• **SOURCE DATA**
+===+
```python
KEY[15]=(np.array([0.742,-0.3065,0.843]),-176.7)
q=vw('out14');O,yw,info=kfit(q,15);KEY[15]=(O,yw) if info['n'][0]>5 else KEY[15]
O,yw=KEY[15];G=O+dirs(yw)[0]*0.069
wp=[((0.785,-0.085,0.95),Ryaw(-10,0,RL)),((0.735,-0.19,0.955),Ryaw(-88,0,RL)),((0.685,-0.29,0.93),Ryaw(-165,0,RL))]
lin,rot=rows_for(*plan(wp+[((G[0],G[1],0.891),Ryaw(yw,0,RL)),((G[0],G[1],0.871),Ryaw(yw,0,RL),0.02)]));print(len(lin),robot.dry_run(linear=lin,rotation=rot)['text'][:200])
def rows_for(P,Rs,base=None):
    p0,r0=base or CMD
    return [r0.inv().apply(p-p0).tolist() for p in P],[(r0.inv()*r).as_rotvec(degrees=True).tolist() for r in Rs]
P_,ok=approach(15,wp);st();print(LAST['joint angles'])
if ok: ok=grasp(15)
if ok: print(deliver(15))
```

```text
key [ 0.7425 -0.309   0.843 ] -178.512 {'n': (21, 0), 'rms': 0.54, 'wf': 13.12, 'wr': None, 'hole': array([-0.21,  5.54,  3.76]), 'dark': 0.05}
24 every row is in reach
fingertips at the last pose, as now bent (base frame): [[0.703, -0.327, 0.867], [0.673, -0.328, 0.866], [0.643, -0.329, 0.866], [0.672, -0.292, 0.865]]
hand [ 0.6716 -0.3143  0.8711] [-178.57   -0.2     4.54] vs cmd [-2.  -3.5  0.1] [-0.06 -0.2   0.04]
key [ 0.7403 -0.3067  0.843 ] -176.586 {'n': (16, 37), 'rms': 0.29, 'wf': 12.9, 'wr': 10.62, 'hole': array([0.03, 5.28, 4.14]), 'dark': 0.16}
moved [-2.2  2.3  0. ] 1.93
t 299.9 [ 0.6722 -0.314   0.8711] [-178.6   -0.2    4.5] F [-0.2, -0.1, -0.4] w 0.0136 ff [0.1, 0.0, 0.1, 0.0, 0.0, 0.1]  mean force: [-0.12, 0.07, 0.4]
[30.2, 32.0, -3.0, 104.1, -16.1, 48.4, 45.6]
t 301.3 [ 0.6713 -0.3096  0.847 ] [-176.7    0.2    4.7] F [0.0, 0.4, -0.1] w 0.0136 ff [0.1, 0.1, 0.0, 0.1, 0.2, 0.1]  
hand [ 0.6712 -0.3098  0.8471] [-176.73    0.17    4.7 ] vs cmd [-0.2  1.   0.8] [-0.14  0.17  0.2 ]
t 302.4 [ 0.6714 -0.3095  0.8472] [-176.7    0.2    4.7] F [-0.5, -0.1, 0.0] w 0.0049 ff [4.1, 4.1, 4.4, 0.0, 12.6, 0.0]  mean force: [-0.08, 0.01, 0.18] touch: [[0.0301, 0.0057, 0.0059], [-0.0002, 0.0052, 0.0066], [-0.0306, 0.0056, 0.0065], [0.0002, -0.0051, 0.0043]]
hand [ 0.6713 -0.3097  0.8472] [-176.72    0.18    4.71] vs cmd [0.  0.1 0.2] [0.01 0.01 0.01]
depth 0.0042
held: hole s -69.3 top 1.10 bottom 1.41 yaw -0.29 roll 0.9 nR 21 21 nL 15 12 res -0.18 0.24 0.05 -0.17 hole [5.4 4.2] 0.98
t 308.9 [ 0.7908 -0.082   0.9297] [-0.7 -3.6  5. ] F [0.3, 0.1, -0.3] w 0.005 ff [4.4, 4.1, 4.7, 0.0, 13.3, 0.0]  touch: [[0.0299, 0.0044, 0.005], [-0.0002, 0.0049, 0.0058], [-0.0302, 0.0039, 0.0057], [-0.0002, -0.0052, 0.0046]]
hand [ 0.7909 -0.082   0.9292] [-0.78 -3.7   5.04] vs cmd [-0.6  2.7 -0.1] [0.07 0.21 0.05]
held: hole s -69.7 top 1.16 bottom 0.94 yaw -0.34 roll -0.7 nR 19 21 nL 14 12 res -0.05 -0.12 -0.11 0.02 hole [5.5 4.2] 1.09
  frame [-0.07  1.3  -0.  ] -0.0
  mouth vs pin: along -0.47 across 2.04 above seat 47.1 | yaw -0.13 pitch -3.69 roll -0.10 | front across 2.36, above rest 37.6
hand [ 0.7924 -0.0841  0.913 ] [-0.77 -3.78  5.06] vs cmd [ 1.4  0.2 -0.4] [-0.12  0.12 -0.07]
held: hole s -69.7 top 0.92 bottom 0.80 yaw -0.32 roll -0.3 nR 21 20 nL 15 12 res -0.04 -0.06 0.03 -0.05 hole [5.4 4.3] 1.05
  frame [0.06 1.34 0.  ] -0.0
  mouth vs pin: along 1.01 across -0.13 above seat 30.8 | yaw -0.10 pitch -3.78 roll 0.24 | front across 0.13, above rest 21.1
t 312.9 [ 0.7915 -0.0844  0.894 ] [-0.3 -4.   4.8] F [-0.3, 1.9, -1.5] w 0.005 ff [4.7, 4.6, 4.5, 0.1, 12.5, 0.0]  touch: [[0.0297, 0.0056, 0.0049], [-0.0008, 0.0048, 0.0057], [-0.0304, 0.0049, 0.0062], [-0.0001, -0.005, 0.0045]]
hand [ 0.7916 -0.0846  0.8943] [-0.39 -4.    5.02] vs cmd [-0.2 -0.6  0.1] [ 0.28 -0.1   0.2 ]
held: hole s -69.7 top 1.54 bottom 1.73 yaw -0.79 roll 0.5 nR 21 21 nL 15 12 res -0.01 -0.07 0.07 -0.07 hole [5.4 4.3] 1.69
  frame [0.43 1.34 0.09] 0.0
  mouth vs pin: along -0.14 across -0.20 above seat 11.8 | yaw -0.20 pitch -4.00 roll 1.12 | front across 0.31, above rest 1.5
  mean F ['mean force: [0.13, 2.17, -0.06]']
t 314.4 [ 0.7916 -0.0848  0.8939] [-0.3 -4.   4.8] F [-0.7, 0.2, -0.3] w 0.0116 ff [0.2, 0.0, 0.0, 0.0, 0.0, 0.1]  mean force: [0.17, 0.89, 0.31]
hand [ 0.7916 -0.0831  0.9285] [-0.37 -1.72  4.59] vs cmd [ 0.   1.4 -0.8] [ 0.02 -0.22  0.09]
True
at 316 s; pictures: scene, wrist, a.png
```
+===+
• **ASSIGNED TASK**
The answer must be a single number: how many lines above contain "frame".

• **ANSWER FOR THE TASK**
4